Gubernur Sumut Tengku Erry Nuradi, di Medan, Sabtu, mengatakan pemerintah menjamin asuransi nelayan di wilayah itu sebagai bentuk kepedulian terhadap mereka jika terkena musibah saat bekerja, terutama di laut.

“Dengan pemberian asuransi nelayan diharapkan pekerjaan mencari ikan di laut dapat terlindungi dengan baik,” ujarnya pada acara pelantikan Dewan Pimpinan Wilayah Persatuan Nelayan Tradisional Indonesia (PNTI) Sumut dan PNTI Kabupaten/Kota se Sumut di Bina Graha Jalan Dipenegoro Medan.

Sebagaimana diketahui, pemberian asuransi nelayan merupakan amanat dari Undang Undang Nomor 7 Tahun 2016 tentang Perlindungan Nelayan. Negara wajib menganggarkan dana untuk asuransi jiwa nelayan.

Disebutkannya, jumlah nelayan keseluruhan di Sumut saat ini mencapai 252 ribu orang khusus mata pencahariannya menangkap ikan di laut dengan mengunakan fasilitas berbagai jenis armada tangkap.

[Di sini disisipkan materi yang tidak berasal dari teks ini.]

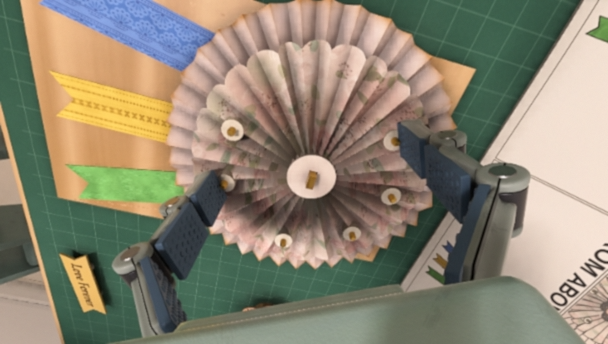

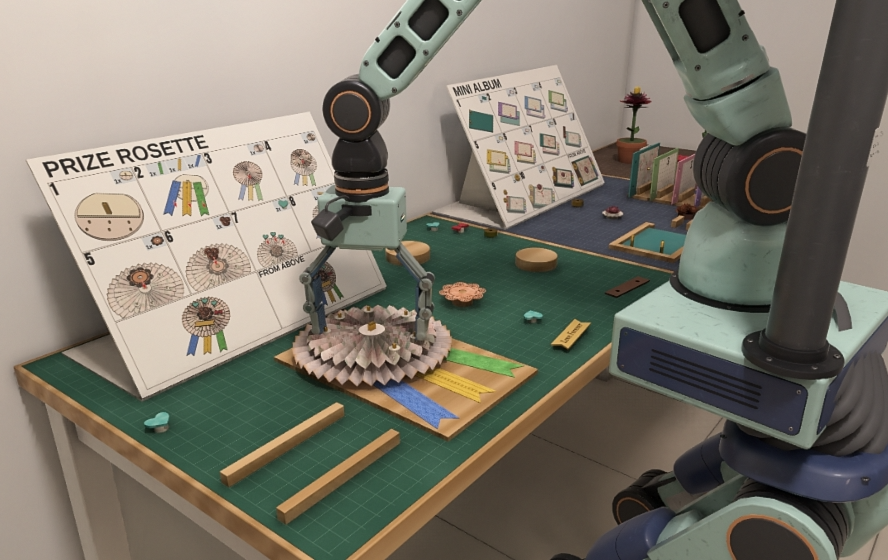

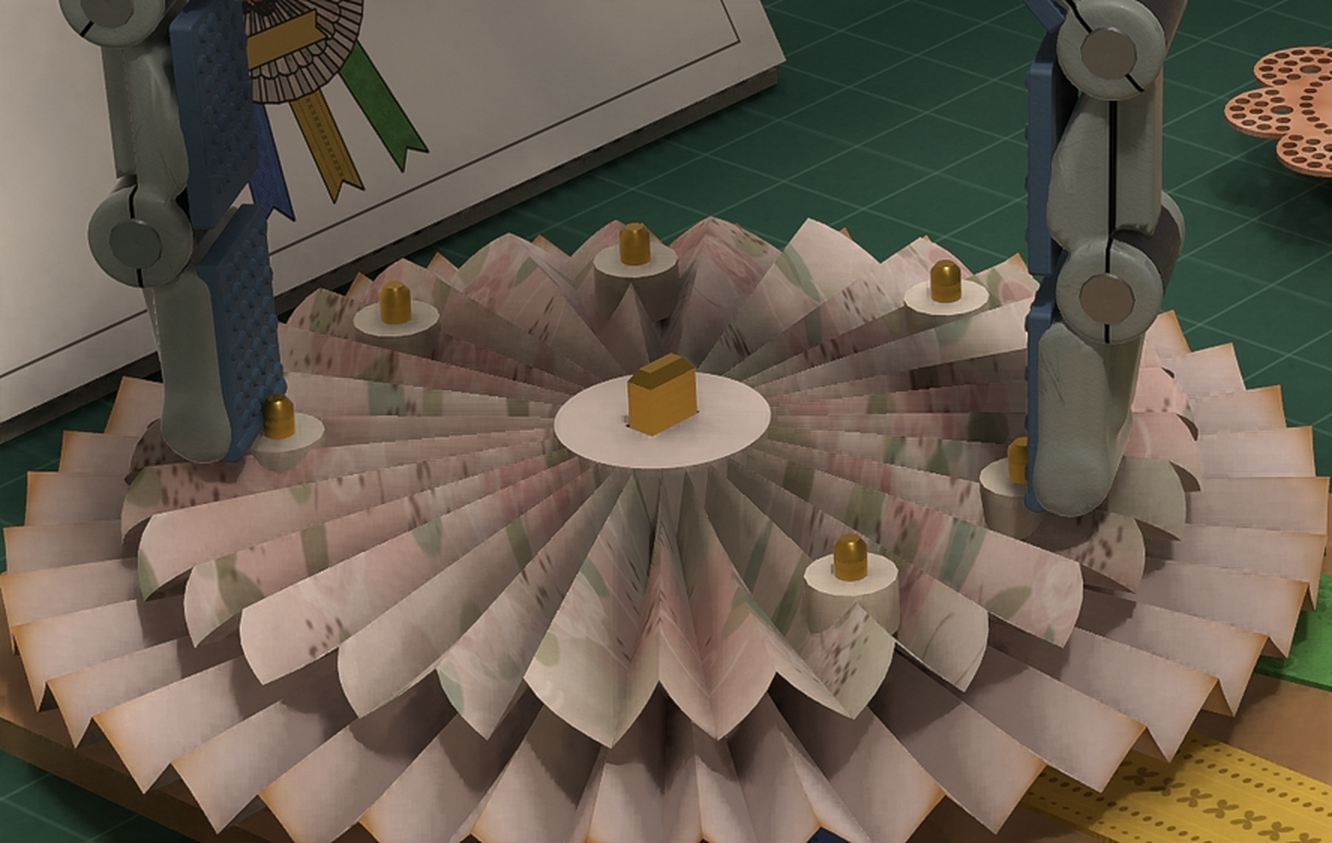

“Jumlah nelayan di Sumut mencapai 252 ribu jiwa dan tingkat kesejahteraan mereka umumnya masih relatif rendah. Oleh arena itu, saya menaruh harapan kepada pengurus DPW PNTI Sumut dan DPD PNTI Kabupaten/Kota untuk segera menyusun program kerja yang baik dan terukur serta dapat bekerjasama dengan Pemerintah Provinsi Sumut,” kata Gubernur.

Dia juga berharap PNTI dapat membantu untuk mensosialisasikan peraturan dan program pemerintah, seperti pemberantasan pencurian ikan oleh nelayam asing (illegal Fishing), penggunaan alat tangkap yang ramah lingkungan dan sosialisasi kartu nelayan Paten.

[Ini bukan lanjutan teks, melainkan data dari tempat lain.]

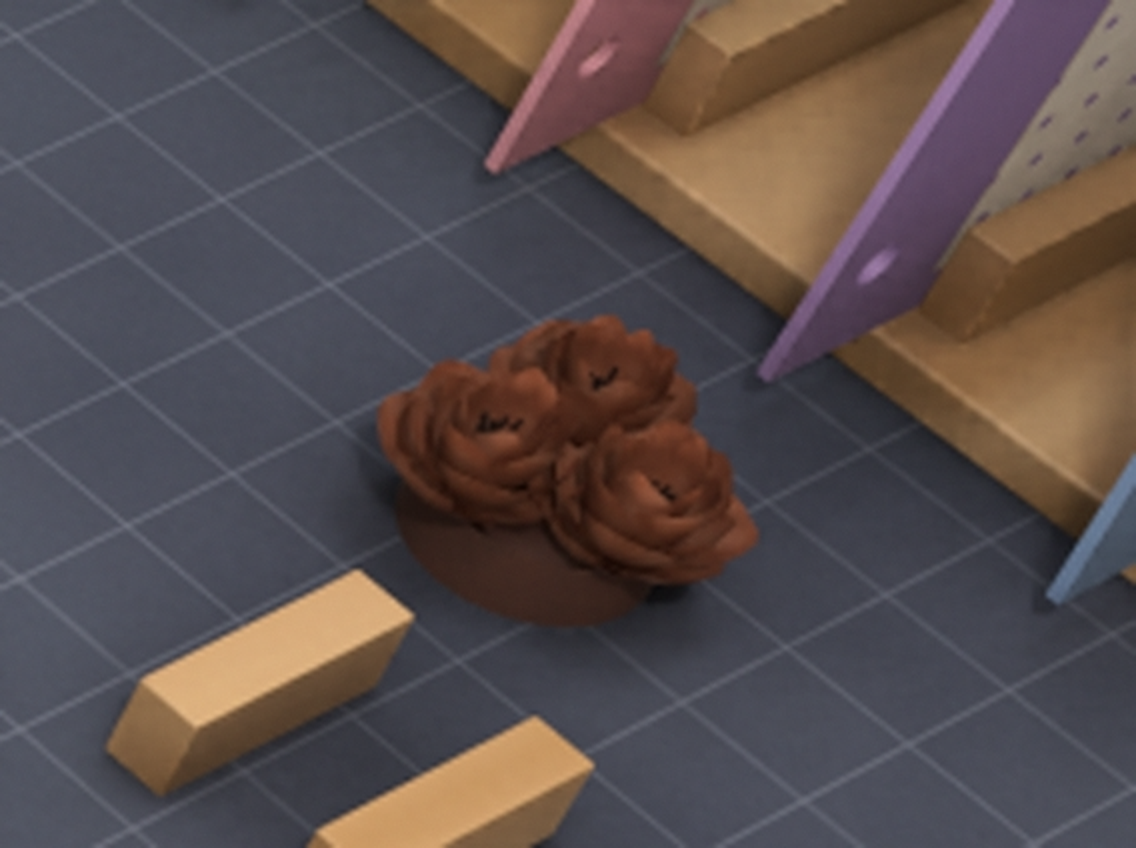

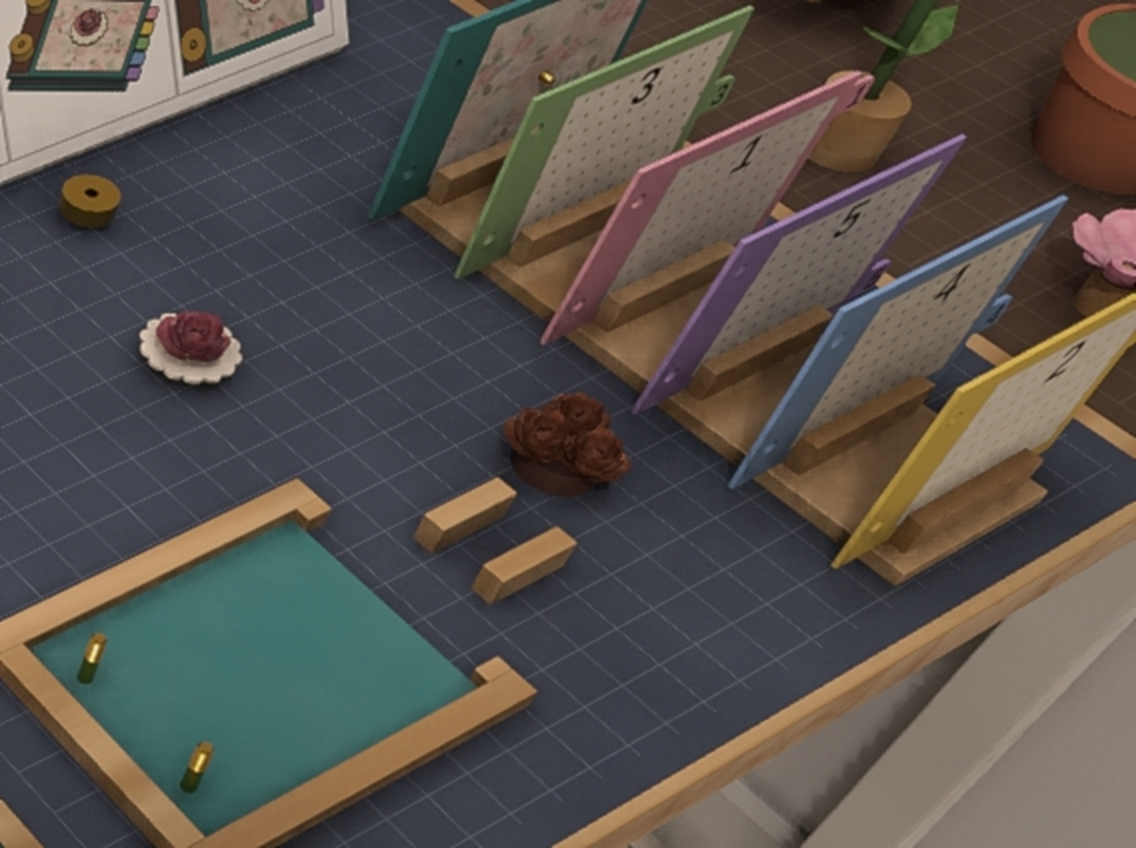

Berdasarkan geografis, kata Err, Sumut memiliki potensi perikanan tangkap hingga mencapai 1,7 juta ton per tahun.

“Kondisi ini menjadikan Sumut kaya sumber daya ikan yang harus dikelola dengan cara yang bijaksana, yaitu menggunakan alat tangkap yang ramah agar dapat diwariskan kepada generasi mendatang,” ucapnya.

Sementara Ketua DPW PTNI Sumut menyambut baik dengan adanya program Paten untuk nelayan tradisional yang digagas oleh Gubernur Erry Nuradi.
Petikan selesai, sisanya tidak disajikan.